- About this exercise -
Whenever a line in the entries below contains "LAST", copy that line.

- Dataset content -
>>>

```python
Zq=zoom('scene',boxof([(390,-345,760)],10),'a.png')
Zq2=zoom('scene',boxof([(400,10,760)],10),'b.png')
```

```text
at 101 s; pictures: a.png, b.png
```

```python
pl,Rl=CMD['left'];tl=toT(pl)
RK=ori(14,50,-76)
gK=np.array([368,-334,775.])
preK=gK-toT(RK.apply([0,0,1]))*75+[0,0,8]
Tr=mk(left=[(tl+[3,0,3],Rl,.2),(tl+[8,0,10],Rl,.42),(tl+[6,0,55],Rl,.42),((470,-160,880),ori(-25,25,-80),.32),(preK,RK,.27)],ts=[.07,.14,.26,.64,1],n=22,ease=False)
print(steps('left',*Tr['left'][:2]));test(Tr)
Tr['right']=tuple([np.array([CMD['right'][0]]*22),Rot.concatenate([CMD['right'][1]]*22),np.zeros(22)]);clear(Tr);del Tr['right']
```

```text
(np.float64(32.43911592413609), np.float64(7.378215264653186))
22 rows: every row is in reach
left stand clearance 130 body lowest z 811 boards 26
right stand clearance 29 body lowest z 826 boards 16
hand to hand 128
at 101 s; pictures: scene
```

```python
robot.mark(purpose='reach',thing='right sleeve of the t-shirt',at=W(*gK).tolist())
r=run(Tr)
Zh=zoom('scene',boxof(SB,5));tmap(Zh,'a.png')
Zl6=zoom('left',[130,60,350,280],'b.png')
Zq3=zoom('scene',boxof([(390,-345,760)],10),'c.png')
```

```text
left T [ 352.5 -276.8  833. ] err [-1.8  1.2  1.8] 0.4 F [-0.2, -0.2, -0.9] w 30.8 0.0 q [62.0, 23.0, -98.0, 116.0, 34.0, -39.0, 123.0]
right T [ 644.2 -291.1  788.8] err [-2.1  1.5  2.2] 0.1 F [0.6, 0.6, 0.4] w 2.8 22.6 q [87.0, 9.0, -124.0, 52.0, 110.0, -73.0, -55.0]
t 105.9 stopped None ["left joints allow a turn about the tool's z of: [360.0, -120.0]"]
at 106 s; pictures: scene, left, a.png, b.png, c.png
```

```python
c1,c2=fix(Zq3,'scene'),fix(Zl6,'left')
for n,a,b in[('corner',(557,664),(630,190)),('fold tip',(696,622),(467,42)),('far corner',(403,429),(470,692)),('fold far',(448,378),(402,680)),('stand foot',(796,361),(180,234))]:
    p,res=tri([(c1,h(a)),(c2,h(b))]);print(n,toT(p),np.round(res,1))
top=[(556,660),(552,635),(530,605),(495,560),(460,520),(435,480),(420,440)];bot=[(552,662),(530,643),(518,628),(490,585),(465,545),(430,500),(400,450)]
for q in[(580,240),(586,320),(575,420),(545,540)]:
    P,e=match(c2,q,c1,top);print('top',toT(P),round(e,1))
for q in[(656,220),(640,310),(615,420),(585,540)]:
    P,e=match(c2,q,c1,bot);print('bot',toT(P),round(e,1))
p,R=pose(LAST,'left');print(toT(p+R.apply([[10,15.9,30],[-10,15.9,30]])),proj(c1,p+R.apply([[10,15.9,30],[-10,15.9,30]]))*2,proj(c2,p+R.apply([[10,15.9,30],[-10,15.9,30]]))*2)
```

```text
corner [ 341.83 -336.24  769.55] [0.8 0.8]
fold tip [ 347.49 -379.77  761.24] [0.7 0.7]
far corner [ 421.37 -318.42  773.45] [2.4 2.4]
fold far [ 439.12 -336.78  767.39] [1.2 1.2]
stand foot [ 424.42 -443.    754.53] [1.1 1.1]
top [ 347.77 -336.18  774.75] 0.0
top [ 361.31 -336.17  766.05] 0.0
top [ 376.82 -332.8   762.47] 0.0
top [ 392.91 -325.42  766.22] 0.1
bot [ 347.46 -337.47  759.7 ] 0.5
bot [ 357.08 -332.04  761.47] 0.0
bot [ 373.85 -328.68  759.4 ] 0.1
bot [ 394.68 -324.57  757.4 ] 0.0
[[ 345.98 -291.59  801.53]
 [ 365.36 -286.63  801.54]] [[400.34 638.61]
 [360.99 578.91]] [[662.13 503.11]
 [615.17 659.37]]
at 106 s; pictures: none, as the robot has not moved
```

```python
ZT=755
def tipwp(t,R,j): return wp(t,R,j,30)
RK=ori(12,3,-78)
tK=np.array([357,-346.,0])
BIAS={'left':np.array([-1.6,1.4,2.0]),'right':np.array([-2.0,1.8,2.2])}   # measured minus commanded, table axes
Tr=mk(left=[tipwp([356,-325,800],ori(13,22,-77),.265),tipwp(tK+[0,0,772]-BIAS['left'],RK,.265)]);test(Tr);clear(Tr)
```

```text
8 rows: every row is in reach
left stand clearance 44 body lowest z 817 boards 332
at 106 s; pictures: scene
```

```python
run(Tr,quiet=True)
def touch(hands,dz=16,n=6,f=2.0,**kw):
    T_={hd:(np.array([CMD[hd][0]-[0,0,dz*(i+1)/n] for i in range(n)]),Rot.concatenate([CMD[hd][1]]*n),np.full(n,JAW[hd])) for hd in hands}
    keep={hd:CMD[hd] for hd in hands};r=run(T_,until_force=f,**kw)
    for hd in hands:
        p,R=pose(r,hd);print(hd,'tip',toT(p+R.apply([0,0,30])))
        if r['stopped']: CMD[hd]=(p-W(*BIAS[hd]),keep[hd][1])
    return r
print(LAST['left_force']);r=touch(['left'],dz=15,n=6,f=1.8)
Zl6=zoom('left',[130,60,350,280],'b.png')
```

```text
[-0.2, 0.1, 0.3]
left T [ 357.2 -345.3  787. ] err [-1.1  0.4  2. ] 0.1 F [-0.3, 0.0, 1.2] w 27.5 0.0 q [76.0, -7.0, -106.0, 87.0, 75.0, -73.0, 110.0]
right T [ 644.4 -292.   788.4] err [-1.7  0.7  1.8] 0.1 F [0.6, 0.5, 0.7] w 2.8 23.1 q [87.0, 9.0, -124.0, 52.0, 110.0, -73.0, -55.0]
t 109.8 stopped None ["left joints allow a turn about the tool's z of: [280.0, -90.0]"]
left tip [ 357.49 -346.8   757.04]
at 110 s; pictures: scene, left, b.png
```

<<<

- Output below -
p,R=pose(LAST,'left');print(toT(p+R.apply([[10,15.9,30],[-10,15.9,30]])),proj(c1,p+R.apply([[10,15.9,30],[-10,15.9,30]]))*2,proj(c2,p+R.apply([[10,15.9,30],[-10,15.9,30]]))*2)
print(LAST['left_force']);r=touch(['left'],dz=15,n=6,f=1.8)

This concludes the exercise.